ゾコーバ 味覚障害・嗅覚障害を有意に改善

 塩野義製薬は14日、10月11日~15日に開催されている米国感染症学会週間Infectious Disease Week 2023(IDWeek 2023)において、新型コロナ感染症経口治療薬「ゾコーバ」および新規シデロフォアセファロスポリン系抗菌薬「セフィデロコル」(米国・欧州での製品名:Fetcroja)の新たに得られた臨床データ発表を行うと発表した。ゾコーバおよびセフィデロコルの主な発表内容は次の通り。

【ゾコーバに関する主な発表】

◆日常診療下におけるエンシトレルビルの安全性と有効性
Safety and Effectiveness of Ensitrelvir for the Treatment of COVID-19 in Japanese Clinical Practice: A Post-Marketing Surveillance (Interim Analysis)  Poster #537

 同演題では、日本の臨床現場におけるゾコーバの安全性と有効性を評価した新たな臨床データを発表する。現在、日本で実施中の一般使用成績調査では3000例の患者の登録が予定されており、2023年7月20日時点で計1682例の患者が登録された。
 そのうち安全性の解析対象として1589例、有効性の解析対象として1584例が評価された。エンシトレビルの投与後、年齢や重症化リスク因子の有無にかかわらず、解熱までの時間の中央値は約1.5日、COVID-19の全症状の消失までの時間の中央値は約6.5日であった。COVID-19の悪化による死亡症例は確認されなかった。また、エンシトレルビルの安全性や有効性に関する新たな懸念は確認されなかった。

◆ 味覚・嗅覚症状への効果

Ensitrelvir for the Treatment of COVID-19 Infection: Evaluation of Taste Disorder and Smell Disorder in the Phase 3 Part of the Phase 2/3 SCORPIO-SR Randomized Controlled Trial  Poster #549

 オミクロン株による感染者の約13%が味覚障害や嗅覚障害を経験しており、世界中で何百万人もの人々に影響を与えている。QOLの低下に加え、COVID-19による味覚障害や嗅覚障害は何ヵ月も継続する可能性があると言われている。
 同演題では、COVID-19の症状発症から3日以内のゾコーバの投与により、味覚・嗅覚症状が抑制または改善された可能性があることを示す新たな臨床データを発表する。
 日本を中心にアジアで実施したP2/3試験(SCORPIO-SR Study)のPhase 3 partにおいて、エンシトレビル125mg群では、7日目に味覚障害あるいは嗅覚障害が見られた患者の割合はプラセボ群と比較して有意に少なかったことが確認された。

【セフィデロコルに関する主な発表】

セフィデロコル 
入院期間中の全死因死亡率が低くなる可能性示唆

◆ 実臨床でのCOVID-19ではない入院患者におけるグラム陰性菌感染症に対するセフィデロコルの効果

Real-World Use of Cefiderocol Treating Non-COVID Patients with Confirmed Gram-negative Infections in US Hospitals During January 2020 – June 2022  Poster #2753

同演題では、米国における実臨床でのCOVID-19ではない入院患者におけるグラム陰性菌感染症に対するセフィデロコルの治療に関する後ろ向き観察研究のデータ(Premier Healthcare Database、2020年1月~2022年6月)を発表する。同データでは、グラム陰性菌感染が確認された後、3日以上連続してセフィデロコルが投与された患者は275例であり、その患者背景は次に示す通り。
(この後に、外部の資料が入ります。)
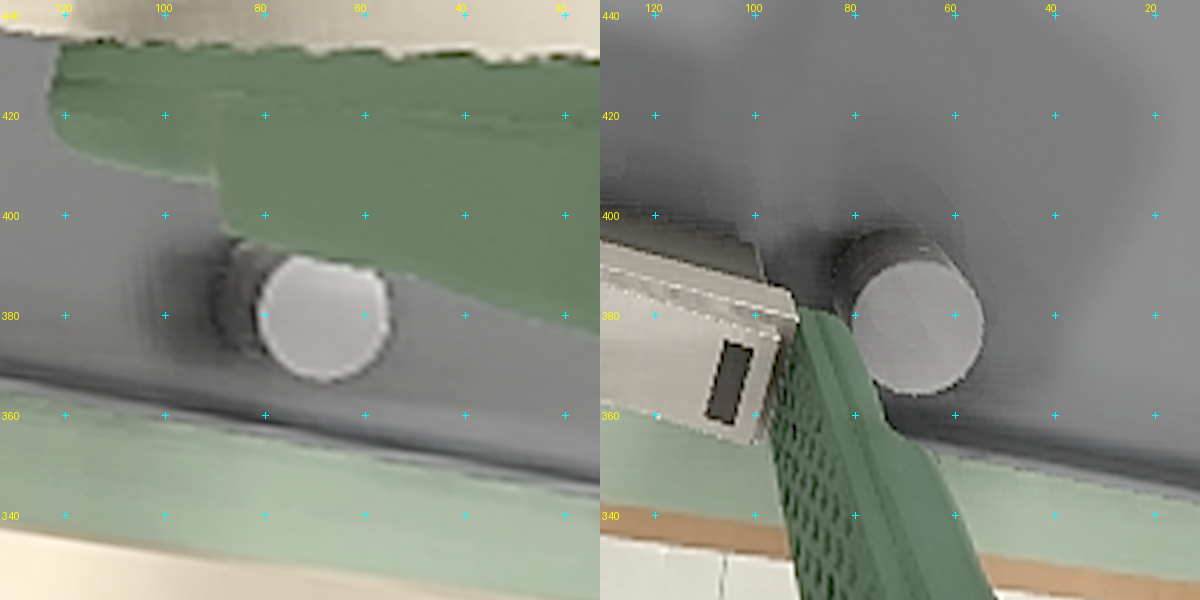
・約半数(53.1%)が集中治療室で治療を受けていた。

・半数以上(56.7%)が他の抗菌薬に耐性がある菌を保持していた。

・主な感染部位は、呼吸器(45.8%)、尿路(19.6%)、創傷(18.2%)、血液(16.4%)であった。

・ 主な併存疾患は、腎疾患(42.9%)、慢性肺疾患(36.7%)、糖尿病(34.9%)、うっ血性心不全(32.7%)であった。
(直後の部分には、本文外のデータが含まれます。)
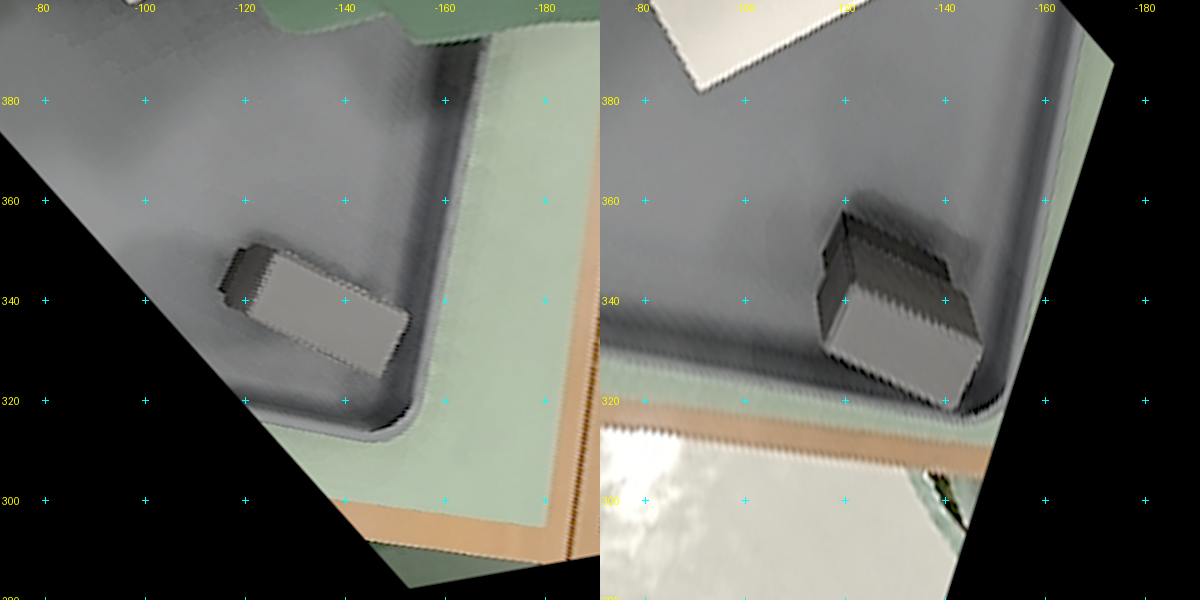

・分離された主な菌は緑膿菌(48.7%)、アシネトバクター・バウマニ(23.6%)、クレブシエラ・ニューモニエ(14.2%)、ステノトロフォモナス・マルトフィリア(13.1%)であり、患者の3分の1以上(34.2%)が2種類以上の菌に感染していた。

・ ほとんどの患者(92%)が、セフィデロコルの投与前に他の抗菌薬が投与されていた。

◆セフィデロコルを投与された患者における入院期間中の死亡に関する結果は次の通り。

・ 入院期間中の全死因死亡率は16.4%であった。

・ 入院期間中の全死因死亡率は、グラム陰性菌を確認した検査から5日以内にセフィデロコルの治療が開始された患者(135例)で10.4%、6~20日以内に治療が開始された患者(108例)で19.4%、20日以上経過後に治療が開始された患者(32例)では31.3%であった。

 これらの結果から、セフィデロコルによる治療がグラム陰性菌感染症の治療に効果的であり、より早期にセフィデロコルによる治療を受けた患者は、入院期間中の全死因死亡率が低くなる可能性が示唆された。